"Let It Be Me" debuted at #76 on the Billboard Hot 100 for the week ending January 17, 1960. It spent 4 weeks in the top 10, reaching #7, and 15 weeks overall.
The company it kept, i.e., other singles that debuted the same week. (Debut position/highest position, weeks on chart)
"What in the World's Come Over You" by Jack Scott. (75, 5, 16)
'Tender Love and Care" by Jimmie Rodgers. (83, 24, 10)
"Theme from a Summer Place" by Percy Faith. (96, 1, 21)
"Let the Good Times Roll" by Ray Charles. (97, 78, 3)

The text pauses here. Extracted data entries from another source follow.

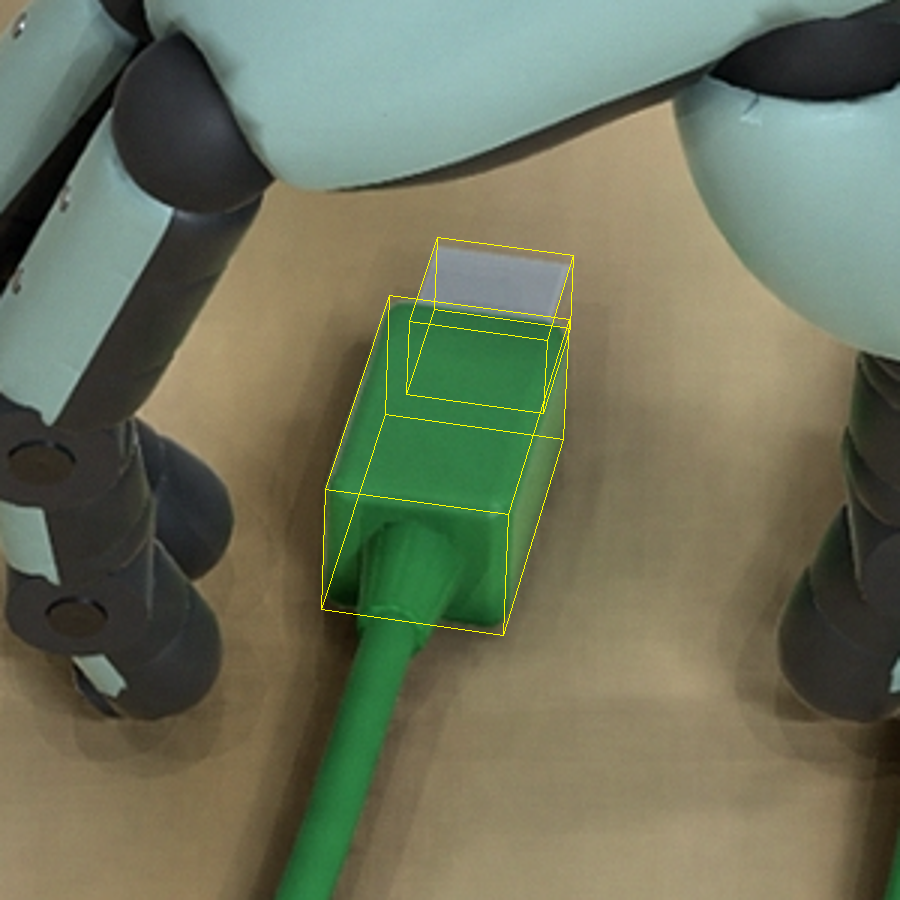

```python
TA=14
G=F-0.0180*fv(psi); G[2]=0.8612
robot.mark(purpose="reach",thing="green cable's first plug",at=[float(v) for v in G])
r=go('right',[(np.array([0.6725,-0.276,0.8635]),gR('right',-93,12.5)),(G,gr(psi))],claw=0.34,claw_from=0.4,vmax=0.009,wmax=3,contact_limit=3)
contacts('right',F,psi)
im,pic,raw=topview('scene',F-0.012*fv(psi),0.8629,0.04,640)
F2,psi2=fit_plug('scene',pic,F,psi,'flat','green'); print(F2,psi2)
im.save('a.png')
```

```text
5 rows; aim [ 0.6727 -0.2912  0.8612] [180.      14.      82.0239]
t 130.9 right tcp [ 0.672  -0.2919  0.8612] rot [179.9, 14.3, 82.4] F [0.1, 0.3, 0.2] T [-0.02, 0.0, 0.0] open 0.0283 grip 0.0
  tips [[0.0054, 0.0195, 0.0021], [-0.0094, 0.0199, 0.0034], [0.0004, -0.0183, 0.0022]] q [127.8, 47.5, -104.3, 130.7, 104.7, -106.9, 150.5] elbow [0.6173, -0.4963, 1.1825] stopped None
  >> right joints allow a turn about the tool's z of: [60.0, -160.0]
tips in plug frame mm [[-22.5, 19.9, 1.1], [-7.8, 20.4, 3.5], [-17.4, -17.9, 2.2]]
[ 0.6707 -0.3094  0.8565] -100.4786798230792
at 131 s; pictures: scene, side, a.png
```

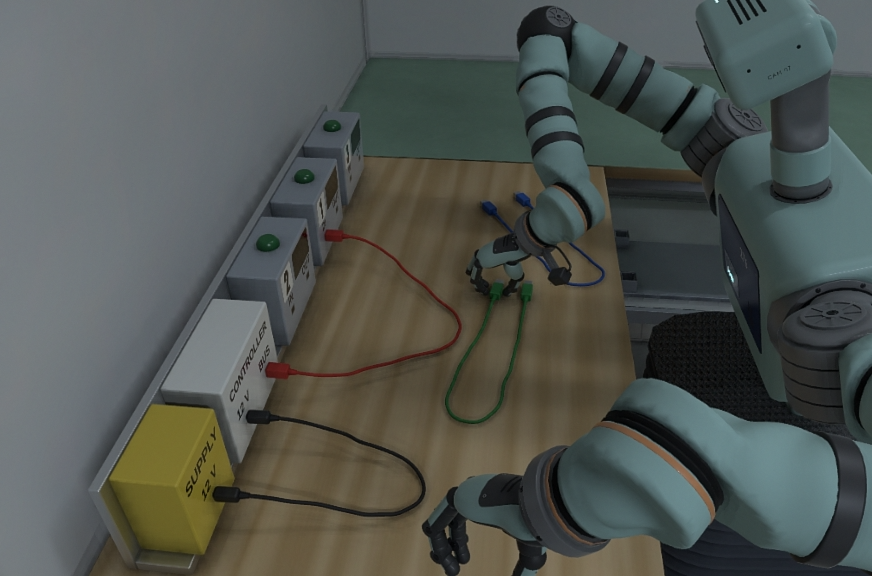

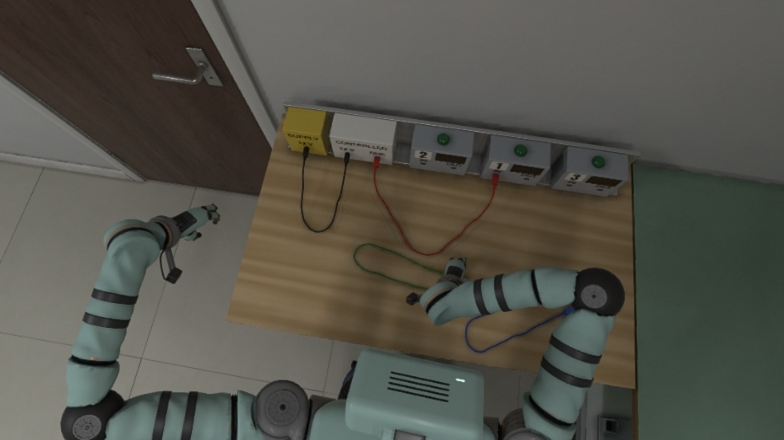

"Tell Her for Me" by Adam Wade. (98, 66, 7)
"Bulldog" by the Fireballs. (99, 24, 11)
"Teenage Hayride" by Tender Slim. (100, 93, 2)
This is a reworking of a French song recorded in 1955 by Gilbert Becaud called "Je T'Appartiens."

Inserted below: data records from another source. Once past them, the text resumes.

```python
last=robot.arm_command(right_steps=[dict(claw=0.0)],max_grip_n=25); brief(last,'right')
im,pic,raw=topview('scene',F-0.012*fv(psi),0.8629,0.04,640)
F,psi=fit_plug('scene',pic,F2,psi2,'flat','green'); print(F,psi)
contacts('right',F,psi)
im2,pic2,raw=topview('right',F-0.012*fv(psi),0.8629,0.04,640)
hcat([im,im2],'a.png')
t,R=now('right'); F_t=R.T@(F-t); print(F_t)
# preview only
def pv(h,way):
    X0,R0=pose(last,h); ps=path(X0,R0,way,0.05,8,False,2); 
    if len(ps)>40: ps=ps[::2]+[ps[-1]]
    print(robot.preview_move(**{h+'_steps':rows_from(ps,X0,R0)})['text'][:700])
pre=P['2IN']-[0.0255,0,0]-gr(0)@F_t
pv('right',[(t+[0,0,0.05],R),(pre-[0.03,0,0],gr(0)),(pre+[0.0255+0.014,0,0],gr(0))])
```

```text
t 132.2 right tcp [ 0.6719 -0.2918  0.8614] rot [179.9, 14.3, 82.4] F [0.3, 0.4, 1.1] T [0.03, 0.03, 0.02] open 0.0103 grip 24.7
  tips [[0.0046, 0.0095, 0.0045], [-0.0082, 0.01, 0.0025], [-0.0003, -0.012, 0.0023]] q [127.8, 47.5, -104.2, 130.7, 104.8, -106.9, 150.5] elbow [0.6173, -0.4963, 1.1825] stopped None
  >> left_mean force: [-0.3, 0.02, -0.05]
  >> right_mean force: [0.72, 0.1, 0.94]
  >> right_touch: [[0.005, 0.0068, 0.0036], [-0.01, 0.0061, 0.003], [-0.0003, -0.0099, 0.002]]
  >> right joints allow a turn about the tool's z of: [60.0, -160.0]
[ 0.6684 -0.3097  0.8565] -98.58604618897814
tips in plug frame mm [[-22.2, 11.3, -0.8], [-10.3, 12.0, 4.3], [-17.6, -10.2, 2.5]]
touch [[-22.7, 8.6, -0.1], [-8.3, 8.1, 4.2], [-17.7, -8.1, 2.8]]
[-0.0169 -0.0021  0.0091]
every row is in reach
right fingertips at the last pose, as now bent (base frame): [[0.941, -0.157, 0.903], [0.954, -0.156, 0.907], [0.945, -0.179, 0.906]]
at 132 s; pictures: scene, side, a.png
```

The first English version of this was recorded in 1957 by an actress named Jill Corey.
One of the first pop songs to use a string section. 8 violins and a cello were used. It was also the first Everly Brothers song to use strings.
Just before this became a hit, The Everly Brothers left their original label, Cadence Records, and signed with Warner Brothers for a $100,000 bonus, which was huge at the time.
This was the first Everly Brothers song they did not record in Nashville. It was done in New York.
Three other versions have entered the US top-40: Betty Everett & Jerry Butler in 1964, Glen Campbell & Bobbie Gentry in 1969, and Willie Nelson in 1982.